[15 DAY CHALLENGE: DAY 8] THE GOOD, THE BAD, AND THE UGLY OF ME

Can we skip this day? Just kidding haha. Today's challenge is: "Describe 'the good, the bad, and the ugly' of yourself".

Why the topic is so general? I mean the scope, please. It is supposed to be my behavior related to other people? Ok, let's just assume it.

THE GOOD: I'm interested in human. Human is never stop amazing me. Their mind, their behavior are so adorable, even their uggliest part of them. So, it will always be a pleasure to me when I have to talking to them, face to face. I  will be ready to listening your story, patiently, and passionately. Tell me about evertyhing. Tell me about your beautiful mind. Tell me about your problem. I wish I could help you, as long as you're ready to be helped. I love developing and motivating other too. I became a mentor for several people unofficially, watched them grow, from isolated man to be good leader, from troubled person, be more social, or just tried to quit from addiction. So, if you have a problem or just need someone to talk to, come to me.

THE BAD: Related to the good side of me, I secretly stalking and interfering other's bussiness, especially the one I love. It can be family, my friends, or someone I like. I got some problems because of it. I repeated mistakes again and again.
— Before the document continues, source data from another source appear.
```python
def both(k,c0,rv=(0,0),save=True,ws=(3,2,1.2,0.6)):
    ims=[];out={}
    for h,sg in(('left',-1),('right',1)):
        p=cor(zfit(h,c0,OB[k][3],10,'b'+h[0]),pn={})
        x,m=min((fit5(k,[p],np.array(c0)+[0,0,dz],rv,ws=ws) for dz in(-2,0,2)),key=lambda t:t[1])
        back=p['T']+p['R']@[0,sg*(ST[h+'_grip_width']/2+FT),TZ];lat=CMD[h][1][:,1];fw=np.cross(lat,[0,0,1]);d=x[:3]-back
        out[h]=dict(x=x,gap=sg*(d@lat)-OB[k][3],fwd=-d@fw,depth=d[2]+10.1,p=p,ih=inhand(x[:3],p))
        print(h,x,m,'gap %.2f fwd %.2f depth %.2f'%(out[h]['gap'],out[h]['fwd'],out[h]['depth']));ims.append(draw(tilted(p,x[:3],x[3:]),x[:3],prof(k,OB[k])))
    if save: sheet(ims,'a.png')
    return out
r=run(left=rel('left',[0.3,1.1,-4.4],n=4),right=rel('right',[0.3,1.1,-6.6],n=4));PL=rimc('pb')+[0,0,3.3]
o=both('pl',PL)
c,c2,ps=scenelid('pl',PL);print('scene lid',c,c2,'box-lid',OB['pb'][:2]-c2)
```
I just can't stop it. I care about them. Many people think that I'm apathetic person. It's true, from the surface, but deeply I care about people I love. My other bad side is lack of affection. I care, I love, but I can't show it in normal way. No kiss, no hug, no praise, no warm gesture or smile. Just like a robot. That's why my family also think that I'm apathetic, reserved, individualistic person.

THE UGLY: I have a demonic side, but it's too shameful to be revealed. Let it keep sealed. I will tell you the more humane one. I rarely have a conflict with people, but I have a conflict with my own mind almost everytime. Overthinking, overworrying, low self-esteem, etc. Almost everyday, I feel empty, barely alive, saturated. Then, the other day or even the same day, I feel so anxious, restless, sweating, tremor, impulsive, chest pain, clouded mind. My mind is so disordered and chaotic. Even I can't describe in words, not like the good side of me, because when it relapse, I lose control and I can't think clearly. You have to be me to know exactly what I feel. Shoul I go to a psychiatry? I think so. Hahaha. But, recently, I learn to meditate.